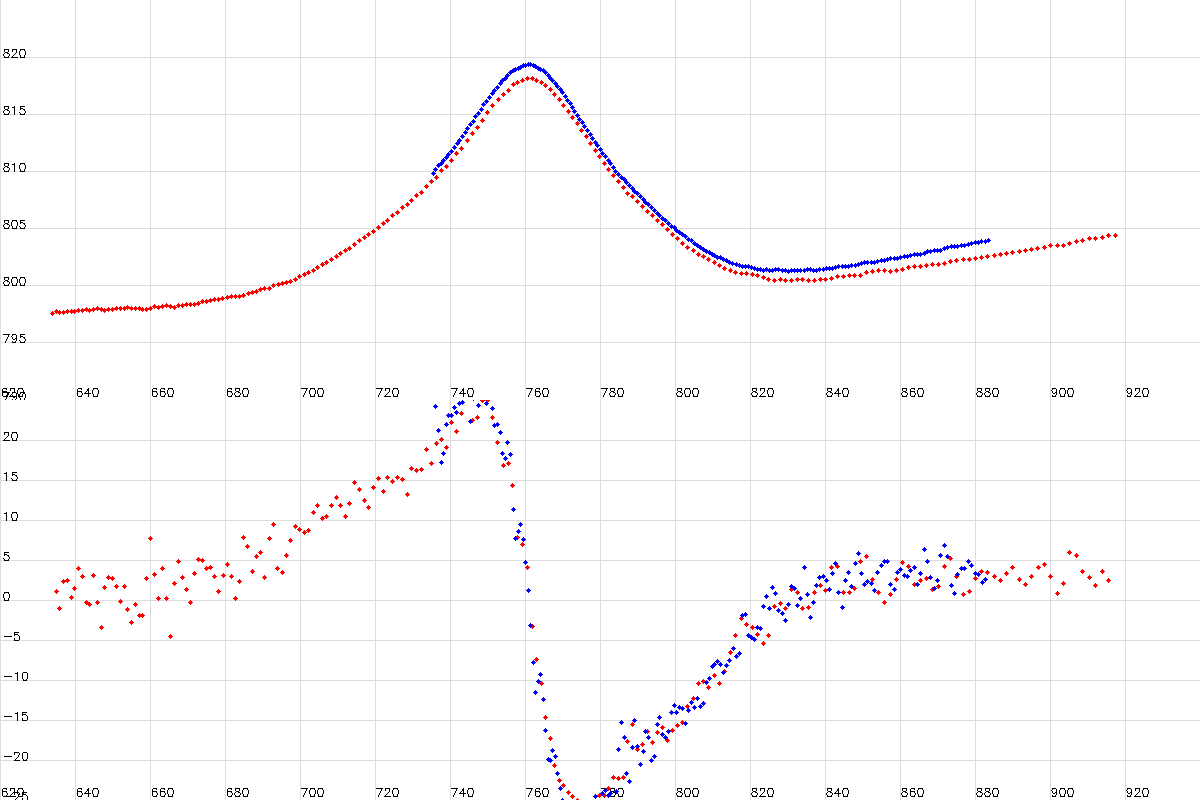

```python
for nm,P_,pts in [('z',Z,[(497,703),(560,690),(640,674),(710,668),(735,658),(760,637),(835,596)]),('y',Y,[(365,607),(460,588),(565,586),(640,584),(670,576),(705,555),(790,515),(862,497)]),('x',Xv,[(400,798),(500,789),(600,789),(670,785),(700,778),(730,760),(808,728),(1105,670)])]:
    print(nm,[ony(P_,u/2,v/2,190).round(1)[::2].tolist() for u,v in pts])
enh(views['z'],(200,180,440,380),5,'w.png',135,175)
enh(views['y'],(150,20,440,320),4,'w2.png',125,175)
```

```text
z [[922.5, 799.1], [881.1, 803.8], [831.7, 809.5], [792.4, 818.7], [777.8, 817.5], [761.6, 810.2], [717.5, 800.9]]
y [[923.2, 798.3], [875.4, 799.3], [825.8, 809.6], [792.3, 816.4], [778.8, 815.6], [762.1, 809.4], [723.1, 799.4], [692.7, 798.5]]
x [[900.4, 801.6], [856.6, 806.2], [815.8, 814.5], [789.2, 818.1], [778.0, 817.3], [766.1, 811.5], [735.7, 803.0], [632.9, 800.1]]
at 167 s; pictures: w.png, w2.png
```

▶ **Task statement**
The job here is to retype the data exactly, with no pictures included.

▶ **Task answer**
```python
for nm,P_,pts in [('z',Z,[(497,703),(560,690),(640,674),(710,668),(735,658),(760,637),(835,596)]),('y',Y,[(365,607),(460,588),(565,586),(640,584),(670,576),(705,555),(790,515),(862,497)]),('x',Xv,[(400,798),(500,789),(600,789),(670,785),(700,778),(730,760),(808,728),(1105,670)])]:
    print(nm,[ony(P_,u/2,v/2,190).round(1)[::2].tolist() for u,v in pts])
enh(views['z'],(200,180,440,380),5,'w.png',135,175)
enh(views['y'],(150,20,440,320),4,'w2.png',125,175)
```

```text
z [[922.5, 799.1], [881.1, 803.8], [831.7, 809.5], [792.4, 818.7], [777.8, 817.5], [761.6, 810.2], [717.5, 800.9]]
y [[923.2, 798.3], [875.4, 799.3], [825.8, 809.6], [792.3, 816.4], [778.8, 815.6], [762.1, 809.4], [723.1, 799.4], [692.7, 798.5]]
x [[900.4, 801.6], [856.6, 806.2], [815.8, 814.5], [789.2, 818.1], [778.0, 817.3], [766.1, 811.5], [735.7, 803.0], [632.9, 800.1]]
at 167 s; pictures: w.png, w2.png
```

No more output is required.